Liga de Amadores Brasileiros de Rádio Emissão
- Abbreviation: LABRE
- Formation: February 2, 1934
- Type: Non-profit organization
- Purpose: Advocacy, Education
- Location(s): Brasília, Brazil ​GH64ce;
- Region served: Brazil
- Official language: Brazilian Portuguese
- President: Marcone Cerqueira, PY6MV
- Affiliations: International Amateur Radio Union
- Website: https://www.labre.org.br/

= Liga de Amadores Brasileiros de Rádio Emissão =

Brazilian non-profit organization

The Liga de Amadores Brasileiros de Rádio Emissão (LABRE) (League of Brazilian Amateur Radio Transmitters) is a national non-profit organization for amateur radio enthusiasts in Brazil. LABRE has separate organizations for each state of Brazil. LABRE is recognized by the Brazilian Ministry of Communications. LABRE is the supporting organization for the Rede Nacional de Emergência de Radioamadores (RENER), a voluntary amateur radio emergency communications network in Brazil. LABRE was one of the sponsoring organizations for the 2006 World Radiosport Team Championship held in Florianópolis. LABRE is the national member society representing Brazil in the International Amateur Radio Union.

== History ==

LABRE was originally founded on February 1, 1931, in São Paulo, with the purpose of representing Brazilian radio amateurs, officially recognized in Brazil since November 5, 1924 (the first news about radio amateurs in Brazil is from 1909). On February 13, 1933, RBR - Rede Brasileira de Radioamadores (Brazilian Radio Amateurs Network) - was founded in Rio de Janeiro (at the time, the federal capital).

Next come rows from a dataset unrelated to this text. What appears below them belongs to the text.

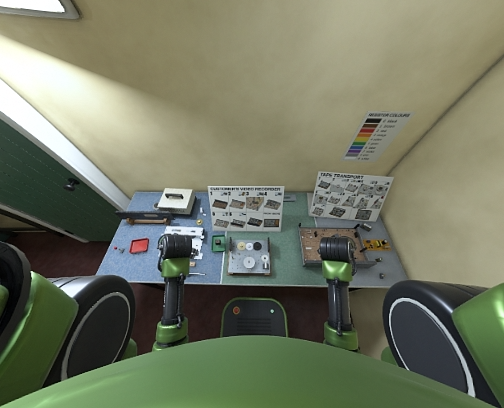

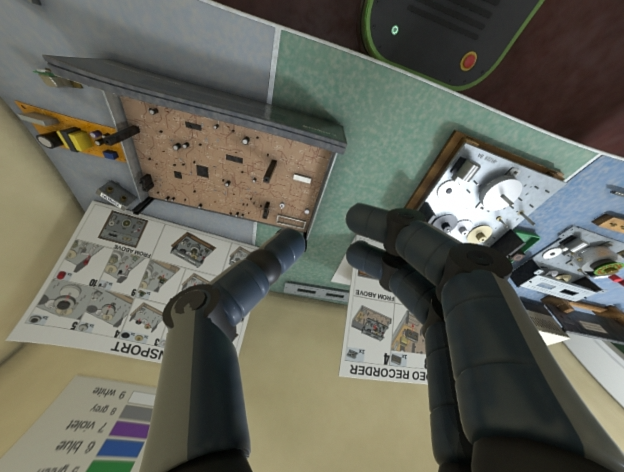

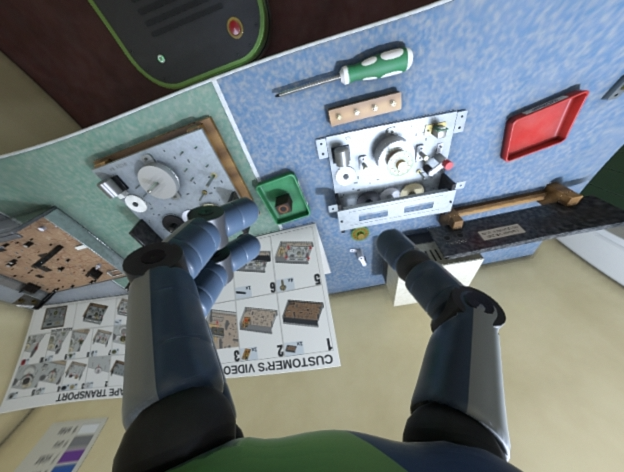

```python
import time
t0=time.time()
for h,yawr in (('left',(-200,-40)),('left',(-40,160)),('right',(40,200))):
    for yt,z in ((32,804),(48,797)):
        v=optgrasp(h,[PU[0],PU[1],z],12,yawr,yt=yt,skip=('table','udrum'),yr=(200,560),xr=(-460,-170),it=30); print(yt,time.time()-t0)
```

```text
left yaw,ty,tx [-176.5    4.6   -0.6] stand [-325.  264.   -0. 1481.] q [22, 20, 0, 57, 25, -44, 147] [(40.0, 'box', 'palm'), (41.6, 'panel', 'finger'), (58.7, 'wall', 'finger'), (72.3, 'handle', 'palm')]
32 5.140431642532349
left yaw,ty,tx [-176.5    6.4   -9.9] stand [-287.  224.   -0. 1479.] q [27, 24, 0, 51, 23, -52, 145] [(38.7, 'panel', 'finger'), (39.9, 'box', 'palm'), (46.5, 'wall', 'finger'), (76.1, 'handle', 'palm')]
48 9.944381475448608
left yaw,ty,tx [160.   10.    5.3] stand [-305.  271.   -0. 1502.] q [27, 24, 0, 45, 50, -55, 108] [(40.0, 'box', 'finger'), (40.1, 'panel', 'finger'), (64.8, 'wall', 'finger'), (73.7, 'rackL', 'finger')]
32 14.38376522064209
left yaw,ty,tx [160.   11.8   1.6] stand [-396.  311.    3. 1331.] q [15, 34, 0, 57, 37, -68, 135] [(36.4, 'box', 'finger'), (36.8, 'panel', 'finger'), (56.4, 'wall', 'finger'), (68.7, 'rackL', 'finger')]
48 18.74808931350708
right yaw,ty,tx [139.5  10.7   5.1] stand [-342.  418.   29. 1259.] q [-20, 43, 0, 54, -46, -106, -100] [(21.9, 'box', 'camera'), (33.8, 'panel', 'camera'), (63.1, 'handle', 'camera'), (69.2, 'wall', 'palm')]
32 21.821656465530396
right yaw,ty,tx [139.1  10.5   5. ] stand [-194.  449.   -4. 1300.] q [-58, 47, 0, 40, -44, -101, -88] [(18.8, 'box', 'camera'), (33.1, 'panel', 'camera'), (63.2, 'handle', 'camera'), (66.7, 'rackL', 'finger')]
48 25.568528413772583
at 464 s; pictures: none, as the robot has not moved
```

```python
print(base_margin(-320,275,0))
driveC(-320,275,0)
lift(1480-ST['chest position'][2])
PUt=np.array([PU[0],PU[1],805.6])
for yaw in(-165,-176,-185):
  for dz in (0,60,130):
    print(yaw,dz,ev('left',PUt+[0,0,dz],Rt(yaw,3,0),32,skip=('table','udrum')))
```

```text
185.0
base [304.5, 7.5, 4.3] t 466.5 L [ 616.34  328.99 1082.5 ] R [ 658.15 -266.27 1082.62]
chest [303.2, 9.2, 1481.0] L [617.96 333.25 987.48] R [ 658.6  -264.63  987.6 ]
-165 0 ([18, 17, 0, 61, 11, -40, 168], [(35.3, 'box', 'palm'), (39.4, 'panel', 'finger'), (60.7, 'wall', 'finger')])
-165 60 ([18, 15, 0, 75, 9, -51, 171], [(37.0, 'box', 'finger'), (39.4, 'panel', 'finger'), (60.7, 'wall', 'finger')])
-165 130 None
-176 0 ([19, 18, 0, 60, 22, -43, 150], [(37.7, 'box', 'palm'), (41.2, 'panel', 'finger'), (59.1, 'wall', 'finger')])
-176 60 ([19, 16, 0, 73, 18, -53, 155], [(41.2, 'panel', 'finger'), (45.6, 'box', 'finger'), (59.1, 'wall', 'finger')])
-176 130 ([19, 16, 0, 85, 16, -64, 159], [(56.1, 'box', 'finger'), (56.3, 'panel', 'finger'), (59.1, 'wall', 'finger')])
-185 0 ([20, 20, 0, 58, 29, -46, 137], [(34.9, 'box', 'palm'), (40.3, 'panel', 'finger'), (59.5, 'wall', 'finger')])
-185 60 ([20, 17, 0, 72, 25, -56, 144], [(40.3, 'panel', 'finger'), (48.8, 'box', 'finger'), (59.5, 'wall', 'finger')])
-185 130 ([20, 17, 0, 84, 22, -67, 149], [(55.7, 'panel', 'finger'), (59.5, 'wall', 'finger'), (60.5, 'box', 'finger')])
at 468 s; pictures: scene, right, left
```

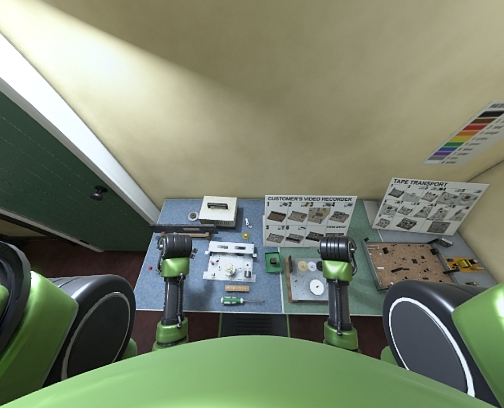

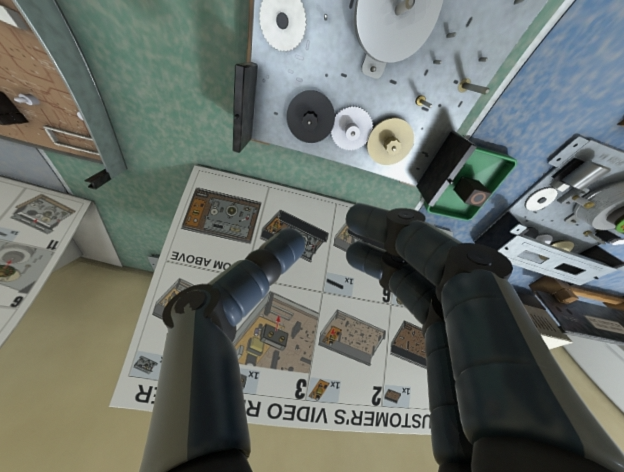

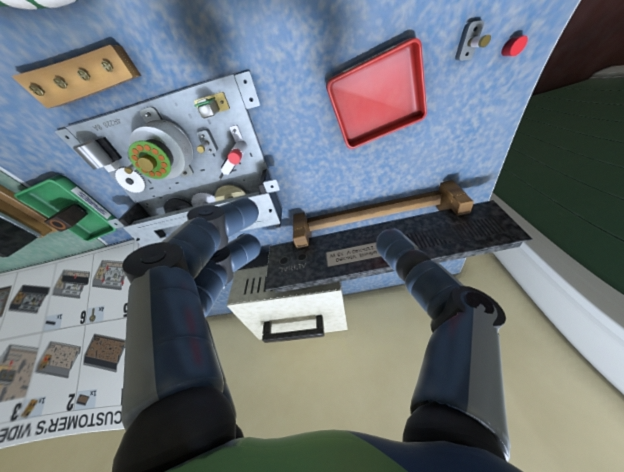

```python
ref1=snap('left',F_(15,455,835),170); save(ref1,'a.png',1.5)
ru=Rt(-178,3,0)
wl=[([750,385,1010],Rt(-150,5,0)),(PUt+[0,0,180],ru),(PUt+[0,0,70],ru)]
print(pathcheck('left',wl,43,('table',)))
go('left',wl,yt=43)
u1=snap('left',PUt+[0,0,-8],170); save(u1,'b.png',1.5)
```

As the two organizations had the same objectives, that of representing Brazilian radio amateurs, hams from São Paulo and Rio de Janeiro met on February 2, 1934 and sealed the unification of the two entities under the name LABRE - Liga de Amadores Brasileiros de Rádio-Emissão, located in Rio de Janeiro. On October 22, 1934, a ceremony officially celebrates the unification of the two associations. In the act of foundation, preserved at the LABRE headquarters, an excerpt stands out: "that since this day, there would be no more rivalries between Brazilian radio amateurs".

=== Organization ===
LABRE has its headquarters, located in Brasília-DF, and subsidiaries in almost all Brazilian states. Each of these state sub-offices represents radio amateurs from their respective state before the central administration of LABRE.